If you haven't heard of the movie, To the Bone is about a 20-year-old named Ellen who is anorexic and has been for a while. No matter what rehab facilitation she goes to, she comes out weighing less. Her parents decide to send her to a group home for youths hoping that it will be different this time. Ellen, who is portrayed by Lily Collins, is helped by a non-traditional doctor and the rules at the group home are nothing like she is used to.
In this movie, you see Collins had to lose a lot of weight for the role. She has stated in multiple interviews that she seeked help from a nutritionist as well as the director to make sure it was done in the healthiest way possible. Since she has suffered from an eating disorder before, she was doing everything to make sure she didn't slip back into her old ways. Her thin body in the movie really gets you invested into the movie, since it seems so real and raw.
Personally, I loved this movie. I don't believe these topics are ever talked about in the right way, but To the Bone seemed to get it. It not only showed Ellen's side of things, but it showed how her entire family struggled through it as well. Her stepmom was the overbearing one, always needing to know everything. Her dad was always absent, and her sister felt like her life was ruined because it was always about her sister. And her mom and her wife moved far away to get away from everything and to become spiritual. It's evident that Ellen had lost all of her friends, only leaving her to talk to the people in the group home who are going through the same thing as she is.
I loved this movie because it felt so real. With 13 Reasons Why, it was unbelievably sad but it seemed unrealistic. To the Bone touches on the subject gently and perfectly, while making sure no one would be offended. There is one part at the end that gave me chills, and this movie shows the consequences of having an eating disorder. The real consequences, not the ones we make up in our head.

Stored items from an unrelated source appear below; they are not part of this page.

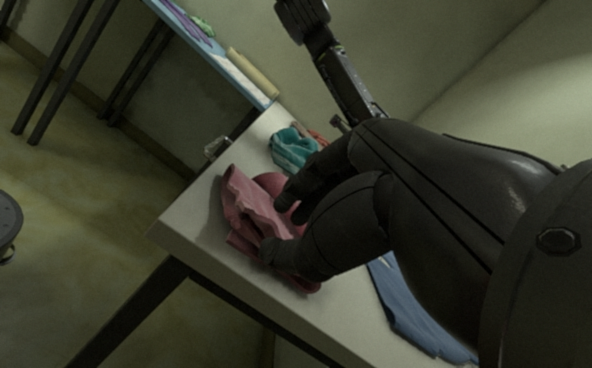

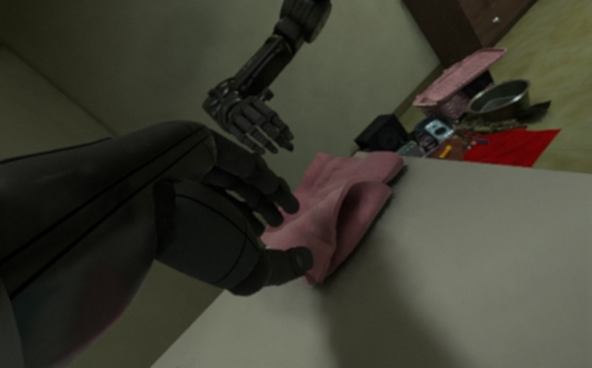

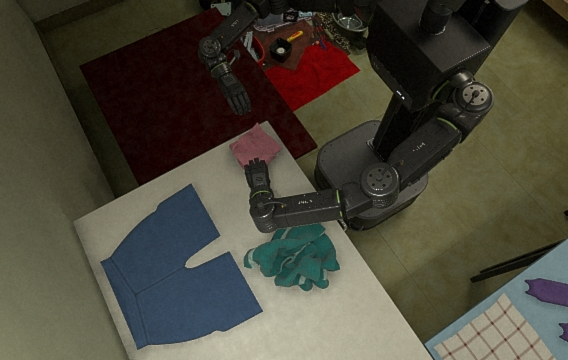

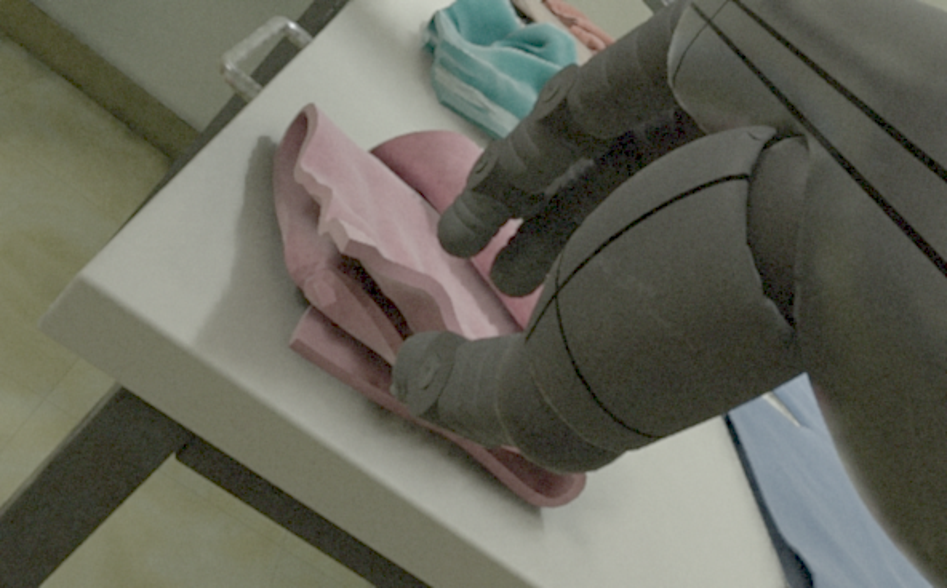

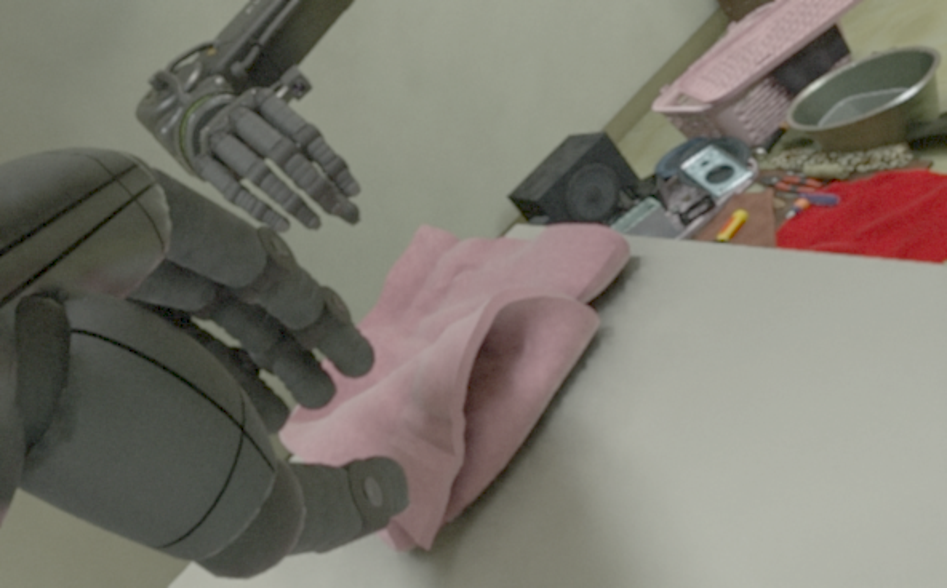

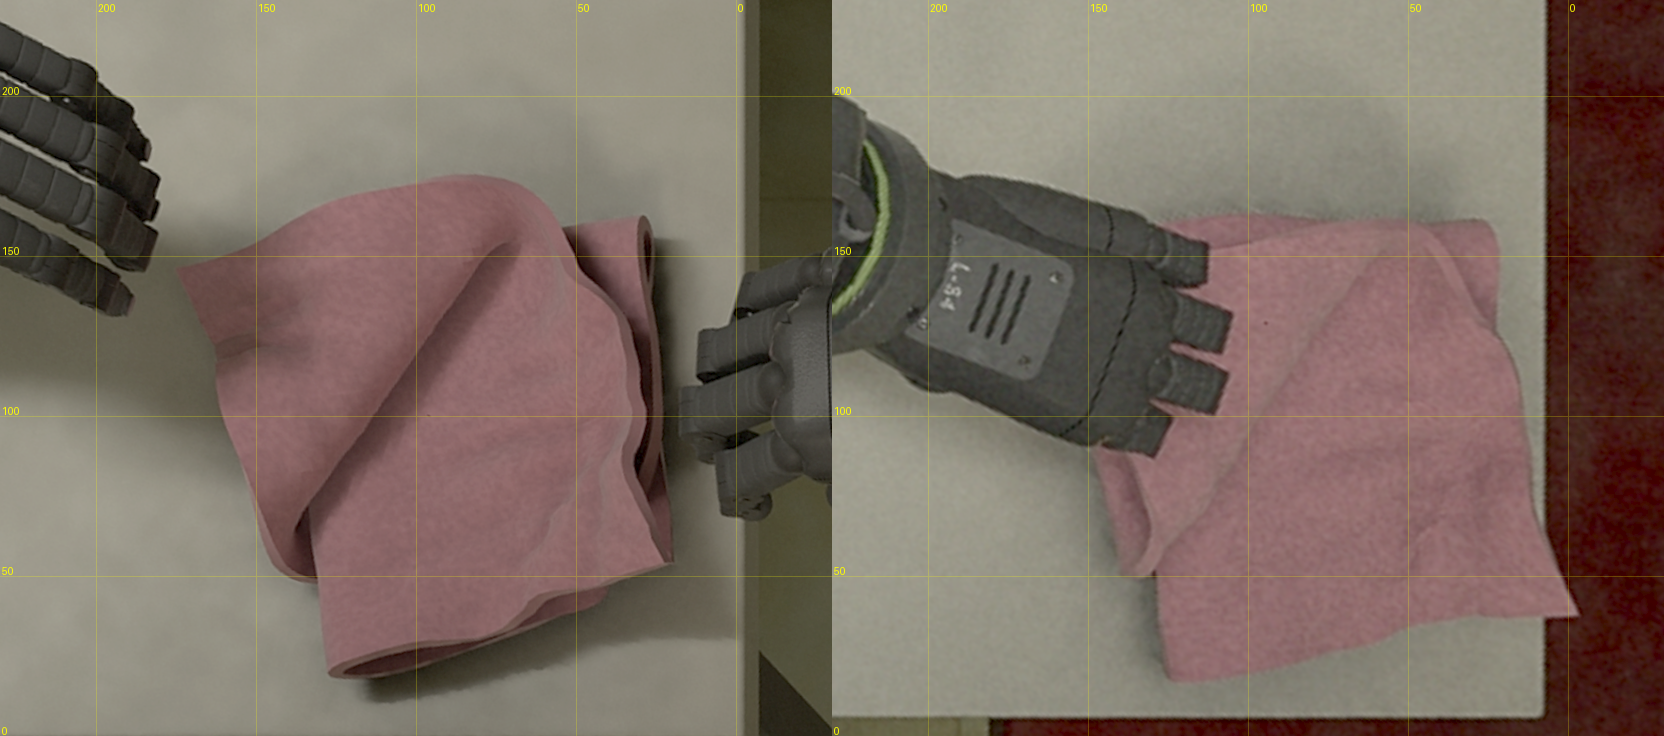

I admire this movie for not glamourizing anorexia like other medias have. I also believe no one could have played Ellen better. The sarcastic, stubborn girl who is suffering deeply inside is always shown with dark bags under her eyes and baggy clothes. This is the reality of eating disorders, and To the Bone didn't make it seem like it was fun and trendy to have one.
By the end of the movie, Ellen has gone on a journey of wanting to get better and not wanting to get better. And it's shown throughout the movie what her friends at the group home have to deal with. Miscarriages because of bulimia, joint problems, etc. You'd think by the end of the movie she's cured and free to go? Nope. And that's way more realistic than any other ending.

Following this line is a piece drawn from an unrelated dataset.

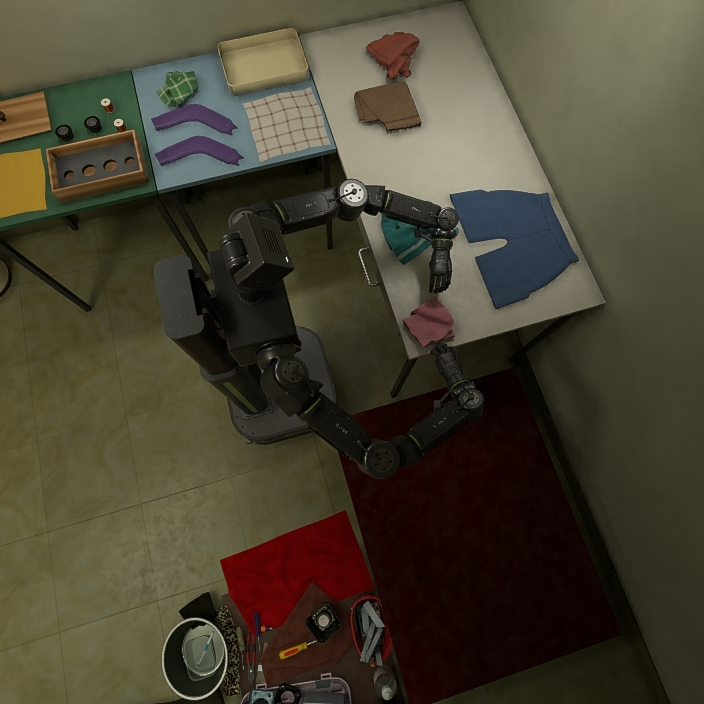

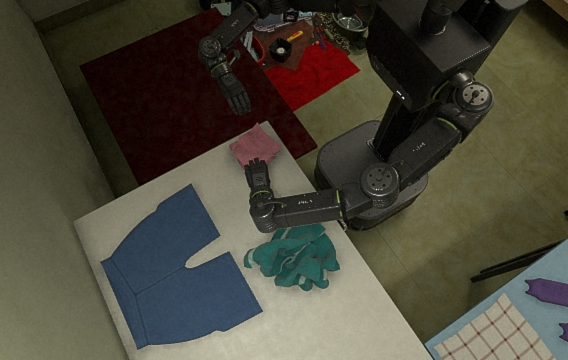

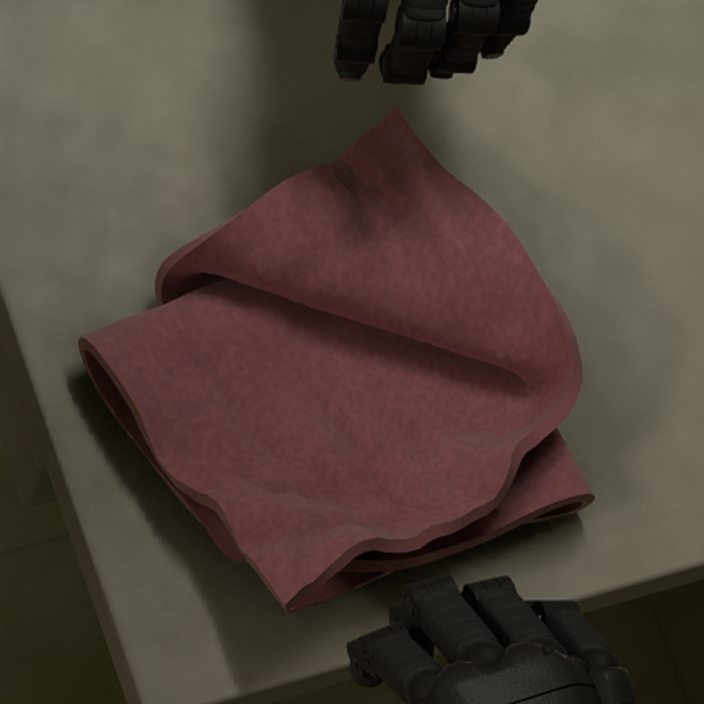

If I were you, I would watch the movie to learn about the consequences of anorexia. It's a hard topic to talk about and an even harder topic to live through, and I think we should all be educated somehow or another. To the Bone does not glamourize anorexia at all, in fact the movie felt a little too real at some parts. Netflix also got it right when they didn't just show young women in the group home. There was a young man, a woman of colour, and a few others who don't look like they would fit the stereotype. It truly showed that it can affect everyone.
Lily Collins was amazing in the film, and didn't shy away from the hard emotions of what it's like to actually live with an eating disorder. By the end of the movie, she has gone through so many trials and errors in a few months span, which is normal for those with mental illness. To the Bone shows that no journey is perfect, and you'll always go through waves but it's always worth it to stick it out.
If you are easily triggered by this subject, I would not suggest watching it.